- Occupation: Economist
- Website: https://www.parisschoolofeconomics.eu/en/rapoport-hillel/

= Hillel Rapoport =

French economist

Hillel Rapoport (Hebrew: הלל רפפורט) is an economist at the University of Paris 1 Pantheon-Sorbonne and Paris School of Economics. He specializes in the dynamics of migration and its impact on economic development as well as on the economics of immigration, diversity, and refugees' relocation and resettlement and ranks as one of the leading economists on the topic of migration.

== Biography==

Hillel Rapoport received his Ph.D in economics from the University of Paris II in 1993, followed by a habilitation at the University of Versailles. From 1993 and 1997, respectively, until 2013, Rapoport had twin positions at the University of Lille and Bar-Ilan University, where he was Maitre de conferences, lecturer, associate professor, and professor. Additionally, he also held positions as a visiting scholar at Stanford University and Harvard University during that time. In 2013, Rapoport obtained a professorship at the Paris School of Economics as part of the University of Paris 1 Pantheon-Sorbonne, where he is the deputy director of the Global Political Economy Research Group. Moreover, he has been a scientific advisor to the French Prime Minister as part of CEPII since 2016 and chairs the department on economics and demography at the Institut des Migrations. In terms of editorial duties, he sits on the editorial boards of the Journal of Population Economics and International Economics and has guest-edited many issues in other economic journals. He is or has been affiliated with the research institutes CReAM (UCL), IfW, CEPREMAP, CID, IZA Institute of Labor Economics, CESifo, and the European Development Network, among others. In a comprehensive review of economics research on the brain drain, Docquier and Rapoport find that high-skill emigration "need not deplete a country's human capital stock and can generative positive network externalities".

== Research==

Hillel Rapoport's research centres on the nexus of migration and demography, development and political economy. In terms of research, he belongs to the top 2% of all economists registered on IDEAS/RePEc. His research has notably won the Milken Institute Award for Distinguished Economic Research and the Developing Countries Prize of the University of Göttingen. In his research, he frequently collaborates with Frédéric Docquier from the Université Catholique de Louvain.

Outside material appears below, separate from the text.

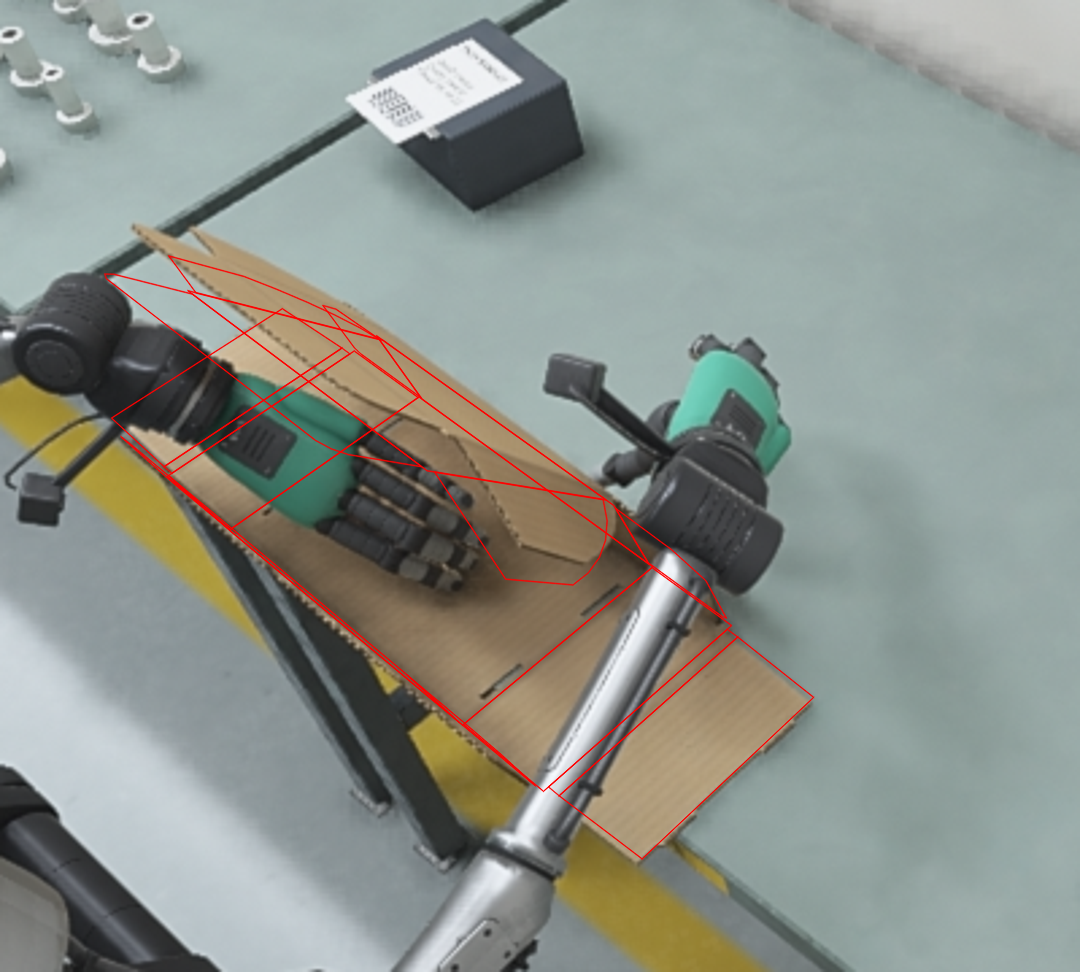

=== Research on brain drain and skilled migration===

Together with Michel Beine and Docquier, Rapoport explores under which conditions brain drain could increase economic growth, arguing that a "beneficial brain drain" occurs when potential emigrants' additional investments into their education because of hopes for higher returns abroad - the "brain effect" - outweighs the "drain effect", i.e., the decrease in human capital due to actual emigration. They find evidence for this effect in further research on skilled migration from developing countries, wherein those combining low levels of schooling with low emigration rates experience a beneficial brain drain. In a more recent study with David McKenzie, Albert Bollard and Melanie Morten, Rapoport finds that more educated people tend to remit more, conditional on remitting at all.

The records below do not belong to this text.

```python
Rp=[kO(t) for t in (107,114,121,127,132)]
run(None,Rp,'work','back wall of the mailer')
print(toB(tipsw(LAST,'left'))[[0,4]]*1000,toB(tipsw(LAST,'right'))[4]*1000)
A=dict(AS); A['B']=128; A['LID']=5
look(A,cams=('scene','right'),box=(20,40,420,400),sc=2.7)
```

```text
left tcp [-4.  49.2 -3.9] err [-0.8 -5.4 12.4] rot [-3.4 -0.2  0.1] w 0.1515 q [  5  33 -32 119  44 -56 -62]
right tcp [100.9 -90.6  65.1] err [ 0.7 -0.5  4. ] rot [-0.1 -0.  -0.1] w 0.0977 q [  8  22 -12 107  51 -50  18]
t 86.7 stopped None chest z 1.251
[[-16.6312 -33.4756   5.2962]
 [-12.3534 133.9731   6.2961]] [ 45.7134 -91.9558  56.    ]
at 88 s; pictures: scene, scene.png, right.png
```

=== Research on migration selectivity===

Another topic in Rapoport's research has been migration selectivity, which conceives of migration as a (self-)selective process. For instance, in work with Ravi Kanbur, Rapoport has developed a model with selectivity by education, wherein human capital may develop either way depending on the endo- or exogeneity of education and where past migration increase the incentives for prospective migrants to emigrate, thereby helping the model to explain the evolution of spatial inequalities in the face of ongoing migration from poor to rich areas. These network effects are further explored in work with McKenzie in Mexico, where they are found to decrease the costs for future migrants and overall reduce inequality across communities with high levels of past migration. Moreover, Rapoport and McKenzie also find evidence suggesting that the presence of migrant networks drives self-selection, with Mexican communities with strong migrant networks "sending" typically less educated members to the US compared with communities with weaker networks, in line with Borjas (1987) and Chiquiar and Hanson (2005).

=== Other research===

- In an analysis of the relationship between birthplace diversity and economic prosperity with Alberto Alesina and Johann Harnoss, Rapoport finds that birthplace diversity is unassociated with ethnic, linguistic or genetic diversity and that the diversity of immigrants is correlated with economic prosperity, especially for skilled, culturally proximate immigrants, suggesting complementarities between the skills of immigrants and natives.
- Investigating with Maurice Kugler whether international labor and capital flows are complements or substitutes, Rapoport argues that foreign direct investment and migration substitute each other at the global level, while highlighting that migrants provide information about future investment opportunities in their countries of origin.

== Bibliography (selected works)==

- Boeri, T., Brücker, H., Docquier, F., Rapoport, F. (2012, eds.). Brain Drain and Brain Gain: The Global Competition to Attract High-Skilled Migrants. Oxford: Oxford University Press.